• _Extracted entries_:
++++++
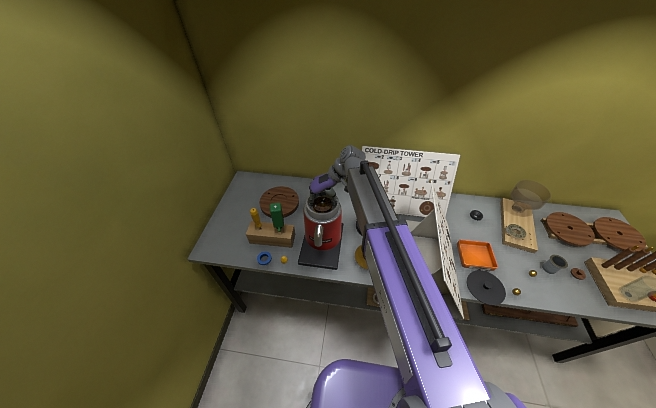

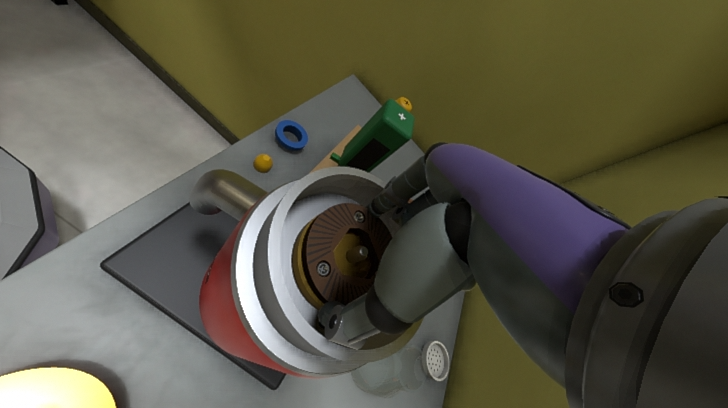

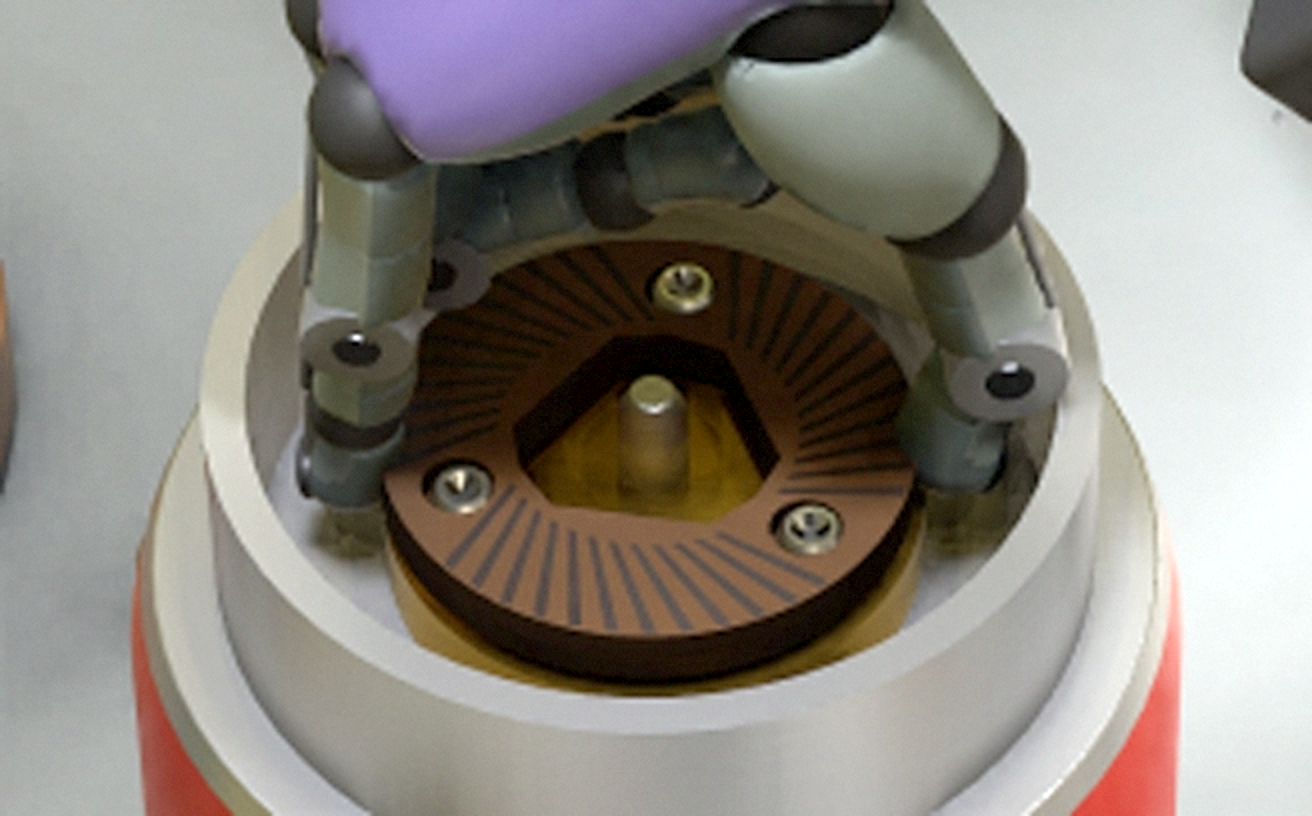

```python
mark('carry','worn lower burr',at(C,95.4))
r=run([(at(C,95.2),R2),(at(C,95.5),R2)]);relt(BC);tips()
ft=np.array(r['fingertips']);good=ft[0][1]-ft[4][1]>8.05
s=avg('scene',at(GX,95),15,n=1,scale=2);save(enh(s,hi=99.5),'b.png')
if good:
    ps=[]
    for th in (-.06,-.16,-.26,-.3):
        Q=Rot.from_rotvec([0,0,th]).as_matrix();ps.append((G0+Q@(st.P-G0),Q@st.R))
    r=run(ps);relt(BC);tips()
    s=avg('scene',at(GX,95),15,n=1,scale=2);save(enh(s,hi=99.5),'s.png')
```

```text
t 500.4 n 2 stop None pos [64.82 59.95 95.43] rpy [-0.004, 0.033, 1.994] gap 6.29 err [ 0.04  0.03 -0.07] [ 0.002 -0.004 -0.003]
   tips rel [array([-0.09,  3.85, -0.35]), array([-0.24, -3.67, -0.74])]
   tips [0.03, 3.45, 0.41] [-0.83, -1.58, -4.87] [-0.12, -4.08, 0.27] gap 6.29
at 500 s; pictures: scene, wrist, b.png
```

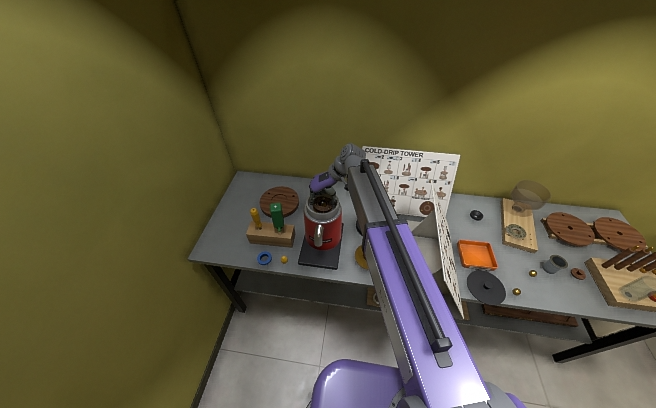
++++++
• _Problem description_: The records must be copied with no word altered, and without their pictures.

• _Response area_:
```python
mark('carry','worn lower burr',at(C,95.4))
r=run([(at(C,95.2),R2),(at(C,95.5),R2)]);relt(BC);tips()
ft=np.array(r['fingertips']);good=ft[0][1]-ft[4][1]>8.05
s=avg('scene',at(GX,95),15,n=1,scale=2);save(enh(s,hi=99.5),'b.png')
if good:
    ps=[]
    for th in (-.06,-.16,-.26,-.3):
        Q=Rot.from_rotvec([0,0,th]).as_matrix();ps.append((G0+Q@(st.P-G0),Q@st.R))
    r=run(ps);relt(BC);tips()
    s=avg('scene',at(GX,95),15,n=1,scale=2);save(enh(s,hi=99.5),'s.png')
```

```text
t 500.4 n 2 stop None pos [64.82 59.95 95.43] rpy [-0.004, 0.033, 1.994] gap 6.29 err [ 0.04  0.03 -0.07] [ 0.002 -0.004 -0.003]
   tips rel [array([-0.09,  3.85, -0.35]), array([-0.24, -3.67, -0.74])]
   tips [0.03, 3.45, 0.41] [-0.83, -1.58, -4.87] [-0.12, -4.08, 0.27] gap 6.29
at 500 s; pictures: scene, wrist, b.png
```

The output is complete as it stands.